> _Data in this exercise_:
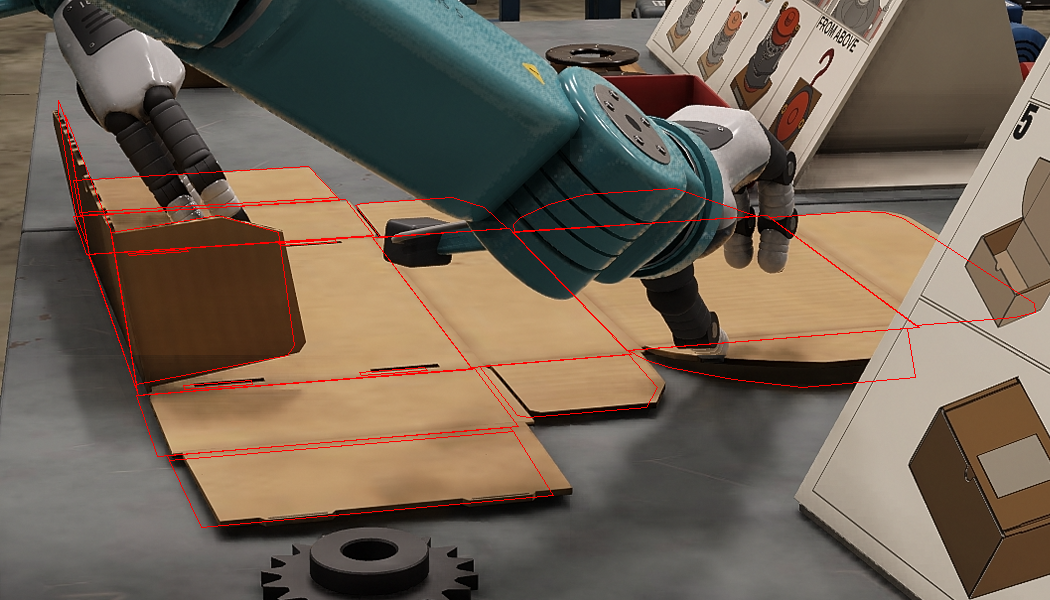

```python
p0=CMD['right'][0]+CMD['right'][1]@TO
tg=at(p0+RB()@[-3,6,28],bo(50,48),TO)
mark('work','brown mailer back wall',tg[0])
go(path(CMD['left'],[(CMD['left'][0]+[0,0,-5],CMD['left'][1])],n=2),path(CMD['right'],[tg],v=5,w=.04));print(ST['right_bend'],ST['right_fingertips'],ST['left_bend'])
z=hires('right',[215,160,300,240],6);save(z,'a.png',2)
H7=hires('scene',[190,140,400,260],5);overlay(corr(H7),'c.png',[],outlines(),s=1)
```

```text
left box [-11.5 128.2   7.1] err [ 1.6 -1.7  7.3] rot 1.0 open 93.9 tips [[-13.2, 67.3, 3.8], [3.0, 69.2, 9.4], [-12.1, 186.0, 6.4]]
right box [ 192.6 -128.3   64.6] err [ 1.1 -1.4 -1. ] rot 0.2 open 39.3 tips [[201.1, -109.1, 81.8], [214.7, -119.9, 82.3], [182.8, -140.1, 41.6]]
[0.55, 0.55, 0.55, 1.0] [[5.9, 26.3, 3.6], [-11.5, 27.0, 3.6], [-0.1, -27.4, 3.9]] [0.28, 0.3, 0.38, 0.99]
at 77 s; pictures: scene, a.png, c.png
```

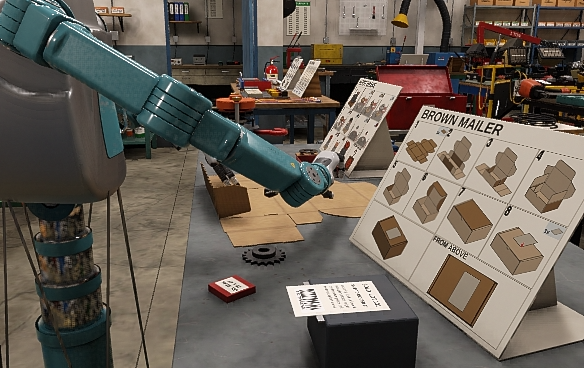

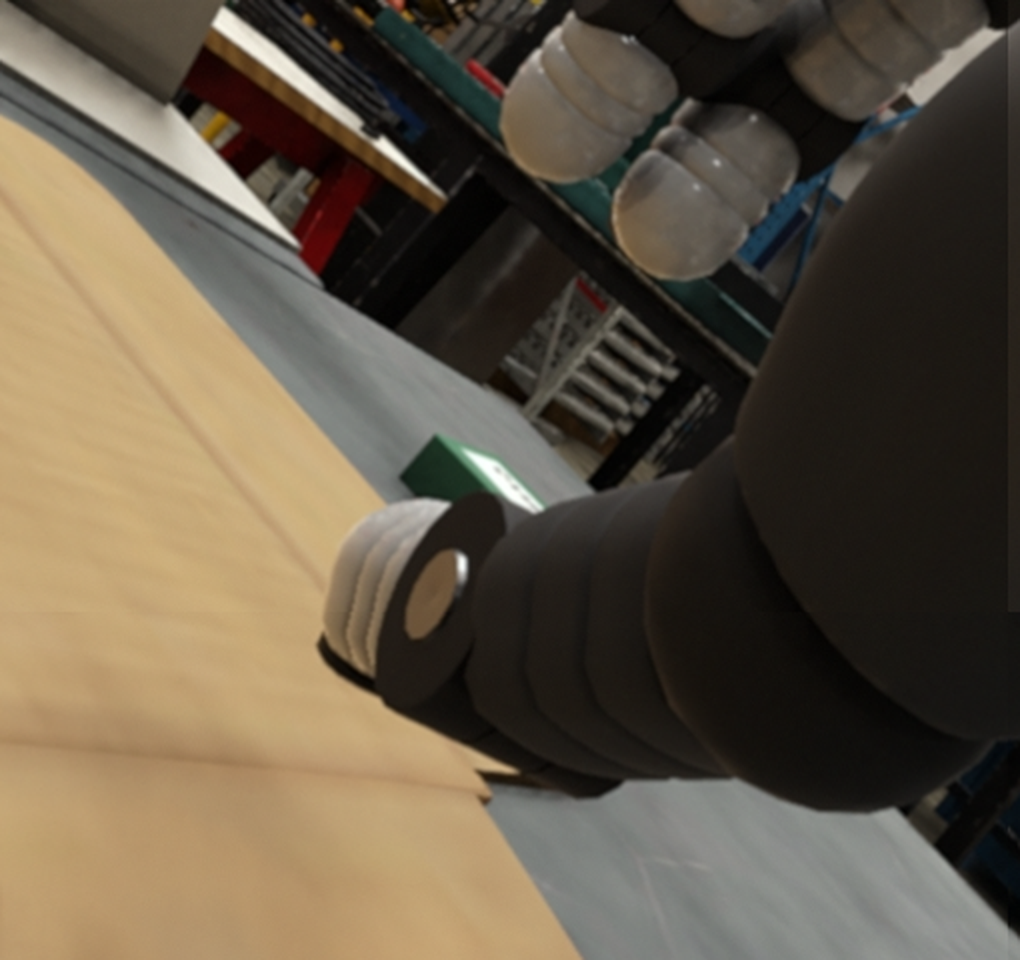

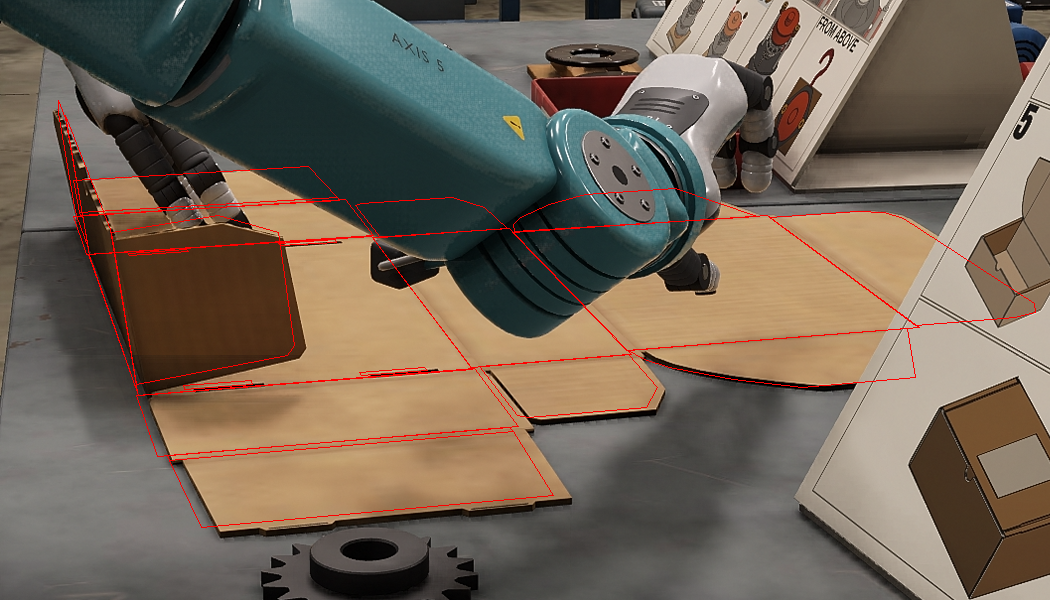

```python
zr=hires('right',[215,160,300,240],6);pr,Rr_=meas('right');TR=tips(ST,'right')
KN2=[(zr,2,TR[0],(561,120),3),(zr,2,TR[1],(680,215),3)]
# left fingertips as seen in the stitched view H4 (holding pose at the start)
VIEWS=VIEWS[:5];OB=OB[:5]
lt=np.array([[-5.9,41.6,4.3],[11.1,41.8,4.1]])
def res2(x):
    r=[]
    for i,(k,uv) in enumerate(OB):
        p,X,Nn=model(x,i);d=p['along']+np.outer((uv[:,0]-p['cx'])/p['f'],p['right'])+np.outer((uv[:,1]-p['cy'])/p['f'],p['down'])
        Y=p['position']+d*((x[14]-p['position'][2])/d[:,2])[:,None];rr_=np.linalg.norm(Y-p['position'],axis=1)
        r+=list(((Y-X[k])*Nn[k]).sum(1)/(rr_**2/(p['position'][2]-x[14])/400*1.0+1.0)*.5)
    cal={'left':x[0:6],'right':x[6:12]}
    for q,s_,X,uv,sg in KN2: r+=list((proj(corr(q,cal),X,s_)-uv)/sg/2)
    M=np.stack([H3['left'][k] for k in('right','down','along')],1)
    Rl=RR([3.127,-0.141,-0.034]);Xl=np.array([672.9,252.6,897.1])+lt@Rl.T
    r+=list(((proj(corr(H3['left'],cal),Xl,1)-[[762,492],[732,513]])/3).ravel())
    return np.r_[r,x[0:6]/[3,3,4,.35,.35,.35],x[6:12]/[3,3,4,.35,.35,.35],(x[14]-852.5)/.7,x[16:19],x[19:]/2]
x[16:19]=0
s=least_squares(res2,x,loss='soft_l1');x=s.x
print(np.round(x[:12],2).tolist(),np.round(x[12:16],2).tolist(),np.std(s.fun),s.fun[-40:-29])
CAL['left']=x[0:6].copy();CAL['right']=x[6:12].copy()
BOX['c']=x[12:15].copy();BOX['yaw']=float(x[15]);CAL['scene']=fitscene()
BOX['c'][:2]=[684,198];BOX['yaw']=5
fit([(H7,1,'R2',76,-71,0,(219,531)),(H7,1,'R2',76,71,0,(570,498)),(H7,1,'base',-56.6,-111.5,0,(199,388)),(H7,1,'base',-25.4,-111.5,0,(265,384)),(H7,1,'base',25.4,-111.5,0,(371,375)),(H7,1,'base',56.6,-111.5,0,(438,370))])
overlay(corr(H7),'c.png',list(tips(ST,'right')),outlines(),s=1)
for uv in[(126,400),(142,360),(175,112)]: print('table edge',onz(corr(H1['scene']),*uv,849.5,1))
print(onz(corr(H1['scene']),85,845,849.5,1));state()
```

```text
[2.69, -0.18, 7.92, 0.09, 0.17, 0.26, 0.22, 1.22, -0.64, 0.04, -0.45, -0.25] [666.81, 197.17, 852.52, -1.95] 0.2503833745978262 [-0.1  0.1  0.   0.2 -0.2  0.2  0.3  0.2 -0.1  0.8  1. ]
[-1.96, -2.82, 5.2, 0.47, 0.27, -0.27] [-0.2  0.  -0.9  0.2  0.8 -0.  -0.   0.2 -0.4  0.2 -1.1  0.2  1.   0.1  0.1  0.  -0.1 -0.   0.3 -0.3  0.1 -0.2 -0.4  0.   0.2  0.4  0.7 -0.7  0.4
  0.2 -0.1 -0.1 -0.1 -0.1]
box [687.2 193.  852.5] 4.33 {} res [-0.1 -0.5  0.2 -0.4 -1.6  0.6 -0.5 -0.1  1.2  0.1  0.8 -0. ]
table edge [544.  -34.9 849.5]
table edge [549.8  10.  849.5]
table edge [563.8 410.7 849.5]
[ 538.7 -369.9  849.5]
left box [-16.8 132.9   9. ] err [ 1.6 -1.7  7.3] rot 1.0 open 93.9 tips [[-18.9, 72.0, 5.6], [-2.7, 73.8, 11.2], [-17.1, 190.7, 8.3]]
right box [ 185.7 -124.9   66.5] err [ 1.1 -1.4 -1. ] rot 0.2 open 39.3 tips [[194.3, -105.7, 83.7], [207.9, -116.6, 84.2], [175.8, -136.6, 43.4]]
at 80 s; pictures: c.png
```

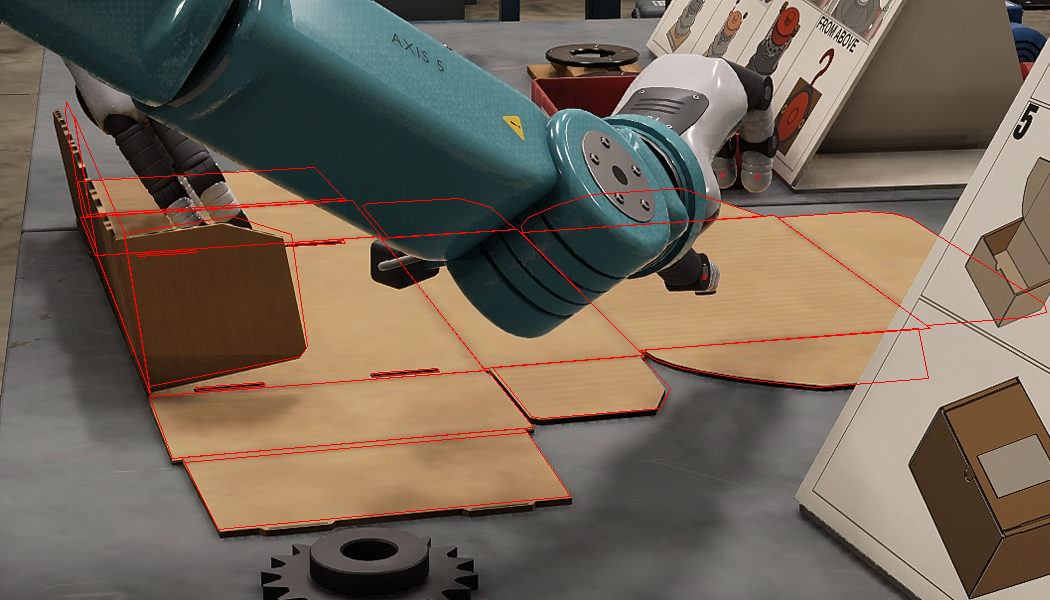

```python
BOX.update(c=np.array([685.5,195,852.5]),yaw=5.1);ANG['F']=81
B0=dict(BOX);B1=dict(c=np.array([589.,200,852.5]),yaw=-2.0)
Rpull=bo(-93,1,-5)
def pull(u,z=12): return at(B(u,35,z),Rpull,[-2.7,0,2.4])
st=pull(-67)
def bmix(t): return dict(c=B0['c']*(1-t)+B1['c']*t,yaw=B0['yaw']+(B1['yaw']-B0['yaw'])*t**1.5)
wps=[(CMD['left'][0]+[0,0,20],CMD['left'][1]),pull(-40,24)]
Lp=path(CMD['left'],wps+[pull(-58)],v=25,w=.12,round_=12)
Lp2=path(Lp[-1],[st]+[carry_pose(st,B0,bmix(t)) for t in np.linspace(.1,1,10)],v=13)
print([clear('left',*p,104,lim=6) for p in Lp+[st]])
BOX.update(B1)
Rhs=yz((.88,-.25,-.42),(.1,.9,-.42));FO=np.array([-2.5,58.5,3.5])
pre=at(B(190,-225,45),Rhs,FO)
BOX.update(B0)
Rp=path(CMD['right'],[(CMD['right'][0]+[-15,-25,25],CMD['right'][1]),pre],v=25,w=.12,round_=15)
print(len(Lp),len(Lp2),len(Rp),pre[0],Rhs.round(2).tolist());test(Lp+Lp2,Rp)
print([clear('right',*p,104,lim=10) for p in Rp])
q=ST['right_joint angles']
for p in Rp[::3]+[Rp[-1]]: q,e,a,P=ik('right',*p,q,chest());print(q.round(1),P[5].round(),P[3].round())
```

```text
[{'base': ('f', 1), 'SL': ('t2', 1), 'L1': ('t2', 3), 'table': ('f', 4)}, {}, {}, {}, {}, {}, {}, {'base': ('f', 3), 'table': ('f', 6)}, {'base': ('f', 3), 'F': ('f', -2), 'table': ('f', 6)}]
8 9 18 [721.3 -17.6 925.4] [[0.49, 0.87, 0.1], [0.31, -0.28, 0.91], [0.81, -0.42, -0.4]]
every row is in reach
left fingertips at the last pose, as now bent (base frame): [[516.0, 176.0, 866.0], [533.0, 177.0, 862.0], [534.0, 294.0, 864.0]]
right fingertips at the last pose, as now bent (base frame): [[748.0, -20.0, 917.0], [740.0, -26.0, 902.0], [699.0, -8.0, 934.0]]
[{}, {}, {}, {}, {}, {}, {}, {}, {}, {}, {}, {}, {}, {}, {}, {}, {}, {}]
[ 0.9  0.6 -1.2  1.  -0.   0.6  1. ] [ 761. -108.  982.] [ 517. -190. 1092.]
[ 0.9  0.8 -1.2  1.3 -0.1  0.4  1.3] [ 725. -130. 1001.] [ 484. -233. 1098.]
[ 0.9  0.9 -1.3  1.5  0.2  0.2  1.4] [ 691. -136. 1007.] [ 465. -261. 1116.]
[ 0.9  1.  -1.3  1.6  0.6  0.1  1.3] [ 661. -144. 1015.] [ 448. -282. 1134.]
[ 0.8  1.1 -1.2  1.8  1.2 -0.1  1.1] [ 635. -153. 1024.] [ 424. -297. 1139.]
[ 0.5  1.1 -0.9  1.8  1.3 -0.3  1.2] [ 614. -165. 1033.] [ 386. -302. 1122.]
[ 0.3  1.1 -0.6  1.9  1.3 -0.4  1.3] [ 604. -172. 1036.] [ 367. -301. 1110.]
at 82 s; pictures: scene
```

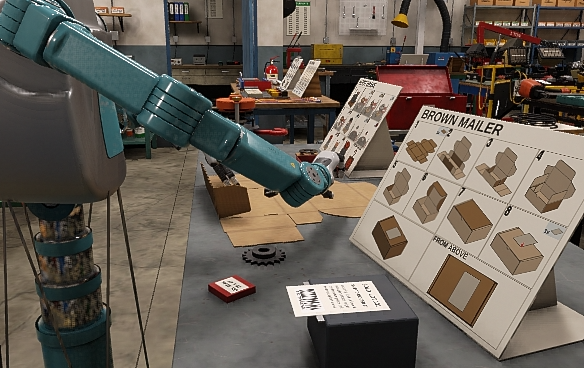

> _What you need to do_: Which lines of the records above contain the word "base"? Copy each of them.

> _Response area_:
fit([(H7,1,'R2',76,-71,0,(219,531)),(H7,1,'R2',76,71,0,(570,498)),(H7,1,'base',-56.6,-111.5,0,(199,388)),(H7,1,'base',-25.4,-111.5,0,(265,384)),(H7,1,'base',25.4,-111.5,0,(371,375)),(H7,1,'base',56.6,-111.5,0,(438,370))])
[{'base': ('f', 1), 'SL': ('t2', 1), 'L1': ('t2', 3), 'table': ('f', 4)}, {}, {}, {}, {}, {}, {}, {'base': ('f', 3), 'table': ('f', 6)}, {'base': ('f', 3), 'F': ('f', -2), 'table': ('f', 6)}]
left fingertips at the last pose, as now bent (base frame): [[516.0, 176.0, 866.0], [533.0, 177.0, 862.0], [534.0, 294.0, 864.0]]
right fingertips at the last pose, as now bent (base frame): [[748.0, -20.0, 917.0], [740.0, -26.0, 902.0], [699.0, -8.0, 934.0]]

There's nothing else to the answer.